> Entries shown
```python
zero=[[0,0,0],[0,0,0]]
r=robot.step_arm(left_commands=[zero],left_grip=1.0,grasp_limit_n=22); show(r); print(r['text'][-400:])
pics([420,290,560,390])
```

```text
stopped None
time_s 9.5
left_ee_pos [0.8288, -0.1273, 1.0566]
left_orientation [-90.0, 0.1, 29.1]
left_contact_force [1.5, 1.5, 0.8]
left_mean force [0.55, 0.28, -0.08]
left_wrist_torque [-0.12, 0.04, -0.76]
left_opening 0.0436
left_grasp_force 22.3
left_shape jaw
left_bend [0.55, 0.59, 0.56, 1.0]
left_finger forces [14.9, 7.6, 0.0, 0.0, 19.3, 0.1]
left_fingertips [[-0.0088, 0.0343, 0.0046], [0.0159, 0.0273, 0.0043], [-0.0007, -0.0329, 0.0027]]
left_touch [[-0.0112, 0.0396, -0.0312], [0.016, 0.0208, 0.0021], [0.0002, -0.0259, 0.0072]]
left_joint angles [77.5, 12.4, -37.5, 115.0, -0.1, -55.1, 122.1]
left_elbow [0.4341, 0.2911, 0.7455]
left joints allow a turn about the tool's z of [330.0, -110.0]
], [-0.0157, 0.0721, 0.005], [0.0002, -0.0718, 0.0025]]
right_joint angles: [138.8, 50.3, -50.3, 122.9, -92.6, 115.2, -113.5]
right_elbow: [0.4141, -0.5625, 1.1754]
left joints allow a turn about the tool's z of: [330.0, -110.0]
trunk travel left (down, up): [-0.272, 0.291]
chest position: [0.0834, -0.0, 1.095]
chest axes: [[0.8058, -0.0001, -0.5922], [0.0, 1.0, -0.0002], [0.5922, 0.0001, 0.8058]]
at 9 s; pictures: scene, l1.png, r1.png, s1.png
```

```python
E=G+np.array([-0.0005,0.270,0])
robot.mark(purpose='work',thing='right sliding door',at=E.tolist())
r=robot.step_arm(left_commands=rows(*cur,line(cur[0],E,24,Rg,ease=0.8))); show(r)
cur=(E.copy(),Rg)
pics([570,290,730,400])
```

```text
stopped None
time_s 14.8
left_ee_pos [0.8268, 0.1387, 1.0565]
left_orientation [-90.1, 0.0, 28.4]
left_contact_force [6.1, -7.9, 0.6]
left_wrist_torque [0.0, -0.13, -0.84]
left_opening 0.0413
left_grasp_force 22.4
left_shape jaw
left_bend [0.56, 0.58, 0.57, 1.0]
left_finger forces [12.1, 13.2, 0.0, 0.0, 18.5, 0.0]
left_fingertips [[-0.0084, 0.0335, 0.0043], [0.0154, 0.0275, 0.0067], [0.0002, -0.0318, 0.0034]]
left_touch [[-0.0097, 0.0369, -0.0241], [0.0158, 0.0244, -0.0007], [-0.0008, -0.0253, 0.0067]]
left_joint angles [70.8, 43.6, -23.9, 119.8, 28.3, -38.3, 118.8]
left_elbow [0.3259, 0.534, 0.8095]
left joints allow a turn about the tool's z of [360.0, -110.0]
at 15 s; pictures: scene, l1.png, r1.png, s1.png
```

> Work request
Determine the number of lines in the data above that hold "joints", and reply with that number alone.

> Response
3